Abstract: Computer security is evolving from a prescriptive engineering discipline into a science, where security problems and defenses are understood as a product of technical, social, and economic forces. Central to the scientific method is the idea that empirical evidence is the ultimate arbiter, and this is no less true in computer security. Computer systems are built on countless implicit and explicit security assumptions, and empirical methods offer the only means to study these assumptions. Indeed, it is by attacking security assumptions, and not the security models themselves, that attackers most often undermine our defenses. The evidence-based approach to security offers principled empirical techniques to study contemporary security phenomena by exposing our underlying assumptions, leading to more effective defenses and security models more closely aligned with reality.
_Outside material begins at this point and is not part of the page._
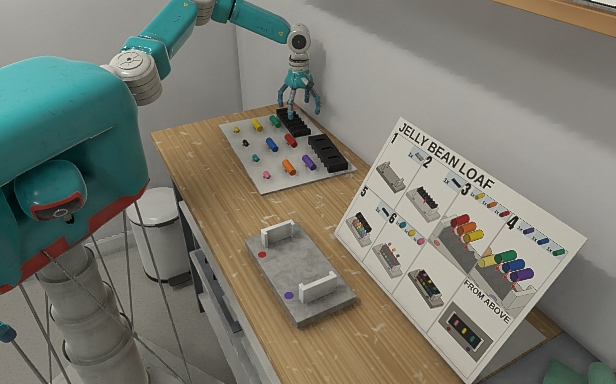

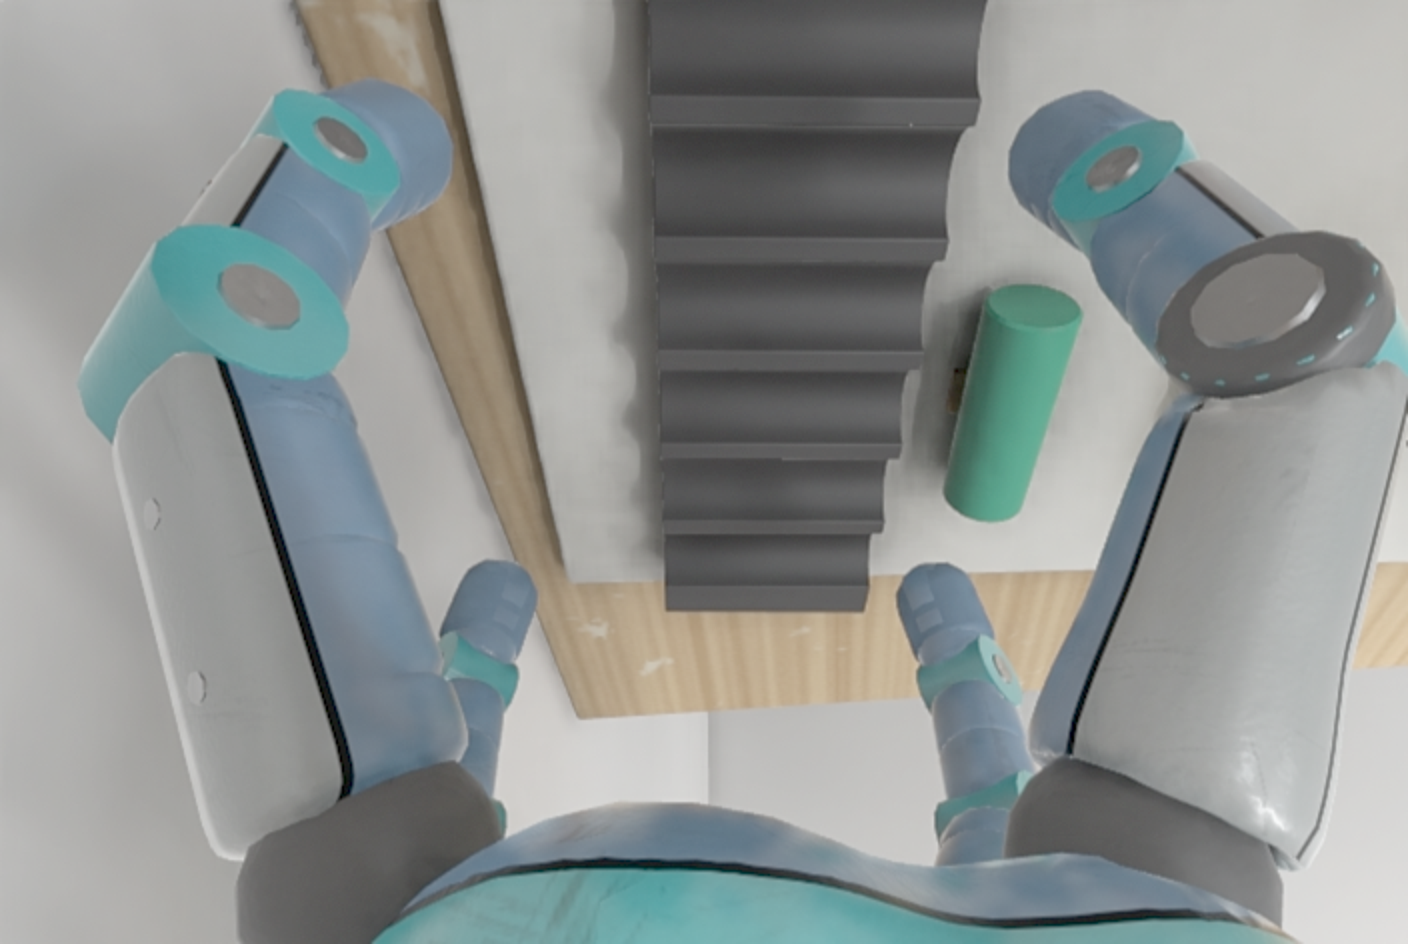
I will highlight the contributions of evidence-based security with three examples from my work. First, I will explain how attackers undermine the security assumptions of CAPTCHAs, once conceived as a means to prevent automated abuse of online services. Rather than being an absolute barrier to abuse, we now understand CAPTCHAs as an economic deterrent that increases attacker cost. In the second part of the talk, I will explain how an evidence-based approach steers us to re-examine our assumptions about spam, one of the most visible forms of online service abuse. I will describe the spam value chain, the business process through which spam is monetized, and describe an evidence-based intervention aimed at disrupting the profitability of spam. Finally, I will explain how implicit assumptions about cyber-physical systems allowed Volkswagen to cheat on diesel emissions testing, and the challenges of ensuring regulatory compliance of cyber-physical systems.
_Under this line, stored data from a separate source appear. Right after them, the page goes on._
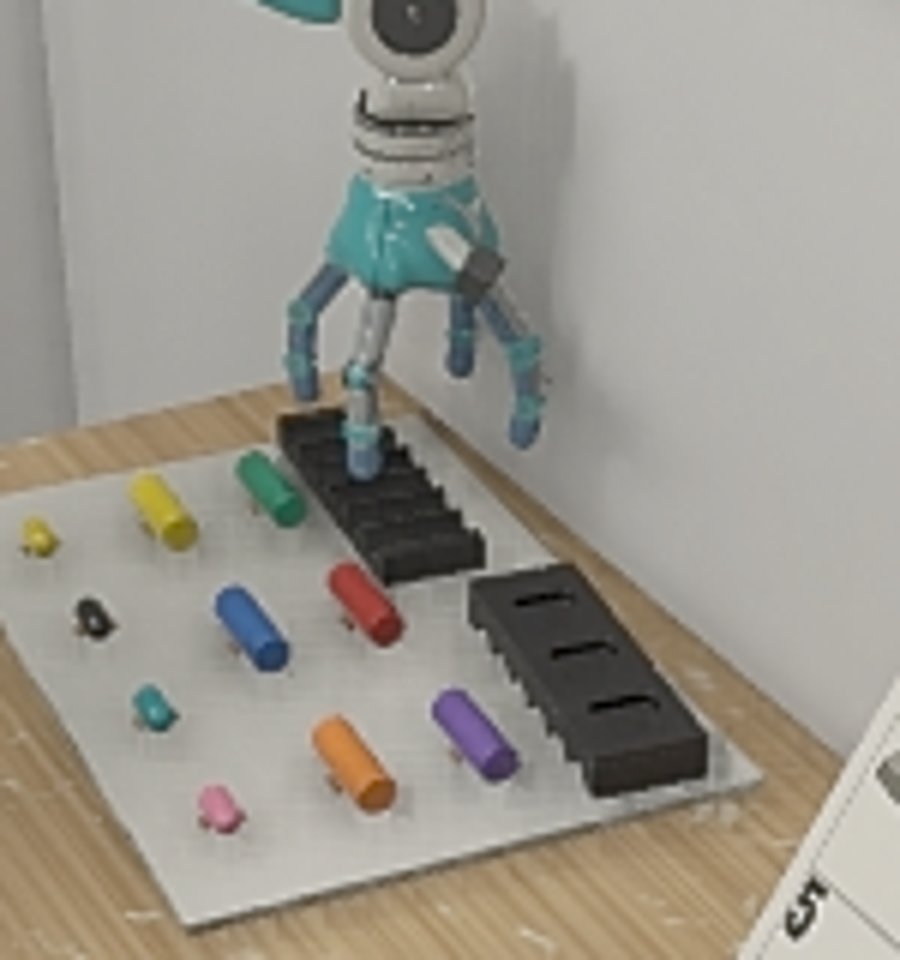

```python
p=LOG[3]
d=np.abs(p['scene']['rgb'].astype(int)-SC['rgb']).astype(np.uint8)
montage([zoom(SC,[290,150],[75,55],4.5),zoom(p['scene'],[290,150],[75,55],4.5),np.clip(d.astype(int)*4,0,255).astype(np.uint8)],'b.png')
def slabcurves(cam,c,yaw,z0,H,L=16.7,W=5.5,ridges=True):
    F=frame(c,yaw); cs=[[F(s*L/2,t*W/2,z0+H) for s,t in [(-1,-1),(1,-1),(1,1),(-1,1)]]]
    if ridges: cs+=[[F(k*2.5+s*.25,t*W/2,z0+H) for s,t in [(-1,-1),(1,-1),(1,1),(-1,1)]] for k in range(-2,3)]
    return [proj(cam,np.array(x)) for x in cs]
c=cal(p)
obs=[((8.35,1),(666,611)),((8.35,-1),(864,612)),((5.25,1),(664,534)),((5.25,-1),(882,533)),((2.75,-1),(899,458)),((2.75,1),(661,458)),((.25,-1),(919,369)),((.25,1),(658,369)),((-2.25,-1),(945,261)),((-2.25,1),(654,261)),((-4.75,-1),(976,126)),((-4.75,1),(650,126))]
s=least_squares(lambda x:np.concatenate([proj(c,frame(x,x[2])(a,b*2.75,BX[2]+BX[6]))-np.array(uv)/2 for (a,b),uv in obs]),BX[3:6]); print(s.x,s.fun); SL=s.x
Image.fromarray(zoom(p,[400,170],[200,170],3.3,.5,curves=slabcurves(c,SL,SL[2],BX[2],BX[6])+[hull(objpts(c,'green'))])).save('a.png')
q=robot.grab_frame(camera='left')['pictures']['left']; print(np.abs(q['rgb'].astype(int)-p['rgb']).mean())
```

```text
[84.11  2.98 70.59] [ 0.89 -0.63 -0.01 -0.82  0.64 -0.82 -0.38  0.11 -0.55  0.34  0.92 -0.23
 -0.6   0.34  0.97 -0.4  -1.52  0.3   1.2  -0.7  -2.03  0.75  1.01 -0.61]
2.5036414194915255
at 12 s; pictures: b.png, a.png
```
Bio: Kirill Levchenko is an Associate Research Scientist at the University of California, San Diego. He received his Ph.D. from the University of California, San Diego in 2008 and his B.A. in Mathematics and Computer Science from the University of Illinois at Urbana-Champaign in 2001. His research applies evidence-based techniques to study a broad range of computer security domains, including e-crime and cyber-physical systems.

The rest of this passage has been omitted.